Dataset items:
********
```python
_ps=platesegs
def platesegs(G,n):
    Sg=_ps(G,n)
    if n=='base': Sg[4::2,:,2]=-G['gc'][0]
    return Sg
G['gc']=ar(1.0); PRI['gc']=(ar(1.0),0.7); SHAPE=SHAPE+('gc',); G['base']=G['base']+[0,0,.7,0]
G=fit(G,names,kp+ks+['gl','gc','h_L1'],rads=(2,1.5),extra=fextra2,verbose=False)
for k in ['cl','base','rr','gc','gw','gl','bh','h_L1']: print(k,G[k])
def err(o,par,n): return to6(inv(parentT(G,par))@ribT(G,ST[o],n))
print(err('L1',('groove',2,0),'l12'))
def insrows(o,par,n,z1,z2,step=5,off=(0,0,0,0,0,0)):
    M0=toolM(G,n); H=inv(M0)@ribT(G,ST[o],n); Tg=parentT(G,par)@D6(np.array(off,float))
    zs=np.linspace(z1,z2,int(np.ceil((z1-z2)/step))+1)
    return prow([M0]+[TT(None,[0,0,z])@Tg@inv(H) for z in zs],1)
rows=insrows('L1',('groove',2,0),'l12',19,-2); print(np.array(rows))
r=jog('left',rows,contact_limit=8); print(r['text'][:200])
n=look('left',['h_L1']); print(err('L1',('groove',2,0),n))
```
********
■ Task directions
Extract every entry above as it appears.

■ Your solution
```python
_ps=platesegs
def platesegs(G,n):
    Sg=_ps(G,n)
    if n=='base': Sg[4::2,:,2]=-G['gc'][0]
    return Sg
G['gc']=ar(1.0); PRI['gc']=(ar(1.0),0.7); SHAPE=SHAPE+('gc',); G['base']=G['base']+[0,0,.7,0]
G=fit(G,names,kp+ks+['gl','gc','h_L1'],rads=(2,1.5),extra=fextra2,verbose=False)
for k in ['cl','base','rr','gc','gw','gl','bh','h_L1']: print(k,G[k])
def err(o,par,n): return to6(inv(parentT(G,par))@ribT(G,ST[o],n))
print(err('L1',('groove',2,0),'l12'))
def insrows(o,par,n,z1,z2,step=5,off=(0,0,0,0,0,0)):
    M0=toolM(G,n); H=inv(M0)@ribT(G,ST[o],n); Tg=parentT(G,par)@D6(np.array(off,float))
    zs=np.linspace(z1,z2,int(np.ceil((z1-z2)/step))+1)
    return prow([M0]+[TT(None,[0,0,z])@Tg@inv(H) for z in zs],1)
rows=insrows('L1',('groove',2,0),'l12',19,-2); print(np.array(rows))
r=jog('left',rows,contact_limit=8); print(r['text'][:200])
n=look('left',['h_L1']); print(err('L1',('groove',2,0),n))
```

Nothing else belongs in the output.